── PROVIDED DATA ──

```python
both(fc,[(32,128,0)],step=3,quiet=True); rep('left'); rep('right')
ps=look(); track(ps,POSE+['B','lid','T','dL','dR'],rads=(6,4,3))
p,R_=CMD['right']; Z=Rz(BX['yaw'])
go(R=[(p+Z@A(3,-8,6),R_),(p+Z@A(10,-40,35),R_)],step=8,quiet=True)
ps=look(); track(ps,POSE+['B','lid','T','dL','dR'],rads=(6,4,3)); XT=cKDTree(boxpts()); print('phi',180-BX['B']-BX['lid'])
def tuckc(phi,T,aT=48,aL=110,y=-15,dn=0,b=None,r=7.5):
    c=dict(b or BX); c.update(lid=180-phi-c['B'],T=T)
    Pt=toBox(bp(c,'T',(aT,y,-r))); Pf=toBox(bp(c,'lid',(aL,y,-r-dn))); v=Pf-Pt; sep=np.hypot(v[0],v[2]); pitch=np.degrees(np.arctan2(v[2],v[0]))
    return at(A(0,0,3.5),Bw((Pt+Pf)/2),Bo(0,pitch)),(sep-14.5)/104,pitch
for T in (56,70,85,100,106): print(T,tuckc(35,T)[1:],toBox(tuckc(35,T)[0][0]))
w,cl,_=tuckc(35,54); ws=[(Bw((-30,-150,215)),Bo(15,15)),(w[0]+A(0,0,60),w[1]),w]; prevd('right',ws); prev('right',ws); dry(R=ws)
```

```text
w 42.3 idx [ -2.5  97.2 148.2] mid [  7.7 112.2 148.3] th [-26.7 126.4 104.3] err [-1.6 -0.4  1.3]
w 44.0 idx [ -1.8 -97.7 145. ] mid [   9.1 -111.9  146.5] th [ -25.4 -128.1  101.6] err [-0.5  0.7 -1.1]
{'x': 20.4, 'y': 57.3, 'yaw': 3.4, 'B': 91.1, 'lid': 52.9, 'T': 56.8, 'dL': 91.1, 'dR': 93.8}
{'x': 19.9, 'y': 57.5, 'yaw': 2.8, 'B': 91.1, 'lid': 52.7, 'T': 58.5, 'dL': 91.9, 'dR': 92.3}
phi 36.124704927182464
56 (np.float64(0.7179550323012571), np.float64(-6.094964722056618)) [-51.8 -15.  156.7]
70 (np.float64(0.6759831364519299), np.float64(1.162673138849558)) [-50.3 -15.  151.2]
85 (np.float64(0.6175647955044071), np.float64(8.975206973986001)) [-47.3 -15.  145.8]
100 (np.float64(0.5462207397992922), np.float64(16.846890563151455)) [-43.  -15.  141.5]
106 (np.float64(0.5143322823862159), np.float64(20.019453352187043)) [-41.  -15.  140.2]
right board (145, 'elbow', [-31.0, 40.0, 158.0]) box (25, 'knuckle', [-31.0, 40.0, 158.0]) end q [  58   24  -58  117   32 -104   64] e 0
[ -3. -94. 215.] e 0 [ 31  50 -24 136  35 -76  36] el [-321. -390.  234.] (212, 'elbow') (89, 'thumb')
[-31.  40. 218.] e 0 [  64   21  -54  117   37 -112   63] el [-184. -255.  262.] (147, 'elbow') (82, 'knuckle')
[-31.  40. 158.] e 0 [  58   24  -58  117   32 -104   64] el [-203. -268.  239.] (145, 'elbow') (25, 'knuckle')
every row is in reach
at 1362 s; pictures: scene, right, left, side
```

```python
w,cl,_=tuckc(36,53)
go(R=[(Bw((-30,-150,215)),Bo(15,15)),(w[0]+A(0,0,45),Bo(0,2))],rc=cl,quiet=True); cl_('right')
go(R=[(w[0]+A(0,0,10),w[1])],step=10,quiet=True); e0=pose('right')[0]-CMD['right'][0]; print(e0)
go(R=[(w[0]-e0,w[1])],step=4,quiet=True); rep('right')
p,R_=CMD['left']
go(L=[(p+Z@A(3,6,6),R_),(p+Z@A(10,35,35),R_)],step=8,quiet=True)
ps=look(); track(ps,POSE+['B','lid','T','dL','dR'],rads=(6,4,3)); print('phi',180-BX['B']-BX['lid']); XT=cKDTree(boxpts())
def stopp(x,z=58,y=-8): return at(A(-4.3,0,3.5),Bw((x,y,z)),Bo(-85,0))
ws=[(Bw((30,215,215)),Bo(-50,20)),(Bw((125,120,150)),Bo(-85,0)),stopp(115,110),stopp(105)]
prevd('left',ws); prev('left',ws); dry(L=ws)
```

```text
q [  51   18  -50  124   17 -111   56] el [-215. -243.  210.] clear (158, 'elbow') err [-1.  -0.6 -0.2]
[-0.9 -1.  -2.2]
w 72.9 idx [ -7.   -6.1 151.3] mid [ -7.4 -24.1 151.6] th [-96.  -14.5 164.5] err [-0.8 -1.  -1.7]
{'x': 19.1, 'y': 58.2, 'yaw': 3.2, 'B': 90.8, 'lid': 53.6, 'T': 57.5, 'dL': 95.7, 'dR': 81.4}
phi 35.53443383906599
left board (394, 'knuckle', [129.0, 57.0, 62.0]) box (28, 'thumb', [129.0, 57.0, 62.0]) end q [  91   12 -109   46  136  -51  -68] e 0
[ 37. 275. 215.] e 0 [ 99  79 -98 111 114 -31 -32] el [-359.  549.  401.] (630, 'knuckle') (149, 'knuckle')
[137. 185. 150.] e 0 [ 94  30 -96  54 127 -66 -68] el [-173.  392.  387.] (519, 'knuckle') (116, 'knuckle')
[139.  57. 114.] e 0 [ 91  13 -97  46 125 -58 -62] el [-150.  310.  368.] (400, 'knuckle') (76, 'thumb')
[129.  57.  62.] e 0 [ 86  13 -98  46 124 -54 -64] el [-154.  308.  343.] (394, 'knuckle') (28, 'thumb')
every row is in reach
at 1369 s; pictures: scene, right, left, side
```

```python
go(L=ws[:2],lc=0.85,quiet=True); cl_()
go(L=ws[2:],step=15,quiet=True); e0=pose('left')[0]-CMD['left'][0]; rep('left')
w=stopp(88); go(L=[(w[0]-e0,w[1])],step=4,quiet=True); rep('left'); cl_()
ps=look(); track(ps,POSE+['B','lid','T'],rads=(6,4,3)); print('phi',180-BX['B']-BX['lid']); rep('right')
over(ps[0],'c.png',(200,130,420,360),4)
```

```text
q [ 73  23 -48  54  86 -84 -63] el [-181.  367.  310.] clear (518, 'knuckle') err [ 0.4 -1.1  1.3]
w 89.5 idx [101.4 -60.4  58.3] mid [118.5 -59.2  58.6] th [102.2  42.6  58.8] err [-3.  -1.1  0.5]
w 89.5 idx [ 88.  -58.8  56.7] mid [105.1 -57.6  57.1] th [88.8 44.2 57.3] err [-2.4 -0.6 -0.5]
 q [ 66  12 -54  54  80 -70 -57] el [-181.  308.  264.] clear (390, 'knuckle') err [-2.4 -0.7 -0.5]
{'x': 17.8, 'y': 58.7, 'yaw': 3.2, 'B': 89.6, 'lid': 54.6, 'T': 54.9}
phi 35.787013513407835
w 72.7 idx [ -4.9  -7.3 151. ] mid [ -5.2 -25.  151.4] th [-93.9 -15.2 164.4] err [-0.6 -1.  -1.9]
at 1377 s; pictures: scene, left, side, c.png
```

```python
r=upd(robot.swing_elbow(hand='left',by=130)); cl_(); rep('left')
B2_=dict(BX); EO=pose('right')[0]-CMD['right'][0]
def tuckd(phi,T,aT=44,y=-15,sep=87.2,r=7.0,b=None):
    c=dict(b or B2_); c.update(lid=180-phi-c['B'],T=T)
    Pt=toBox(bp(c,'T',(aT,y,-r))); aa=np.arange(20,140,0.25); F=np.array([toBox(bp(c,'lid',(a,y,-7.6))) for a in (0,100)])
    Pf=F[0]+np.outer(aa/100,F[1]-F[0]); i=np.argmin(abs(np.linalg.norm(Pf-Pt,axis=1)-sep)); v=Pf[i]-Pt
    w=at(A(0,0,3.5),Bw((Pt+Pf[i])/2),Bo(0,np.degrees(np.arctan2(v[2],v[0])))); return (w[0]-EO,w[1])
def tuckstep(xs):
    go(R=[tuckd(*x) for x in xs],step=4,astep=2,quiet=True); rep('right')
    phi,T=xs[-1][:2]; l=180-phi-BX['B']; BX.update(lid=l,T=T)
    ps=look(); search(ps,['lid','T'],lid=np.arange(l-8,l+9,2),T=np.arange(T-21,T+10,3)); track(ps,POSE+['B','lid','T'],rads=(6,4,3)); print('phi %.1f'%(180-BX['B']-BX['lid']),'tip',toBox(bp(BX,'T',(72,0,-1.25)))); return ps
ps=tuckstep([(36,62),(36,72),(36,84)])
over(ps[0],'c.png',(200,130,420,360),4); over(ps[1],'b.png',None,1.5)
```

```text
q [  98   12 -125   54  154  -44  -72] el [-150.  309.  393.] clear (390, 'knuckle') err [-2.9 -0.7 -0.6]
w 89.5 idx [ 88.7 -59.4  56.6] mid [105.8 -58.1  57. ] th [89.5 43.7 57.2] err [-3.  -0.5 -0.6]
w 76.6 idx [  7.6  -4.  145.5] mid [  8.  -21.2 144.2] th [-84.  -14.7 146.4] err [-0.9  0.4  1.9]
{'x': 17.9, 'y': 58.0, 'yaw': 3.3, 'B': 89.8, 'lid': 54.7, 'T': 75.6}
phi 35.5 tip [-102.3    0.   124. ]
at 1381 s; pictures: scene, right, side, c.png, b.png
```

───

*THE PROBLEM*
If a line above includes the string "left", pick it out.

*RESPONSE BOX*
both(fc,[(32,128,0)],step=3,quiet=True); rep('left'); rep('right')
at 1362 s; pictures: scene, right, left, side
p,R_=CMD['left']
prevd('left',ws); prev('left',ws); dry(L=ws)
left board (394, 'knuckle', [129.0, 57.0, 62.0]) box (28, 'thumb', [129.0, 57.0, 62.0]) end q [  91   12 -109   46  136  -51  -68] e 0
at 1369 s; pictures: scene, right, left, side
go(L=ws[2:],step=15,quiet=True); e0=pose('left')[0]-CMD['left'][0]; rep('left')
w=stopp(88); go(L=[(w[0]-e0,w[1])],step=4,quiet=True); rep('left'); cl_()
at 1377 s; pictures: scene, left, side, c.png
r=upd(robot.swing_elbow(hand='left',by=130)); cl_(); rep('left')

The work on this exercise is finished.